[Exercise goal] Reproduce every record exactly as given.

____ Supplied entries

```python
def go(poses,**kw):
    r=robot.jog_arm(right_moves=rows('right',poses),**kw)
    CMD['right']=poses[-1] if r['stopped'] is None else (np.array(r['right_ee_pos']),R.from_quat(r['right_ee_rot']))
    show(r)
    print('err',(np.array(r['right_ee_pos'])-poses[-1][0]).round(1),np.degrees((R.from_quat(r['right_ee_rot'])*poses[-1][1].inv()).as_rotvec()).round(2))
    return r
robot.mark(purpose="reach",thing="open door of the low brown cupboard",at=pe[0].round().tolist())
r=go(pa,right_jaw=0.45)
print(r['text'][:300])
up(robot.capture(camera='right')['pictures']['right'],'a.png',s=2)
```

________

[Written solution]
```python
def go(poses,**kw):
    r=robot.jog_arm(right_moves=rows('right',poses),**kw)
    CMD['right']=poses[-1] if r['stopped'] is None else (np.array(r['right_ee_pos']),R.from_quat(r['right_ee_rot']))
    show(r)
    print('err',(np.array(r['right_ee_pos'])-poses[-1][0]).round(1),np.degrees((R.from_quat(r['right_ee_rot'])*poses[-1][1].inv()).as_rotvec()).round(2))
    return r
robot.mark(purpose="reach",thing="open door of the low brown cupboard",at=pe[0].round().tolist())
r=go(pa,right_jaw=0.45)
print(r['text'][:300])
up(robot.capture(camera='right')['pictures']['right'],'a.png',s=2)
```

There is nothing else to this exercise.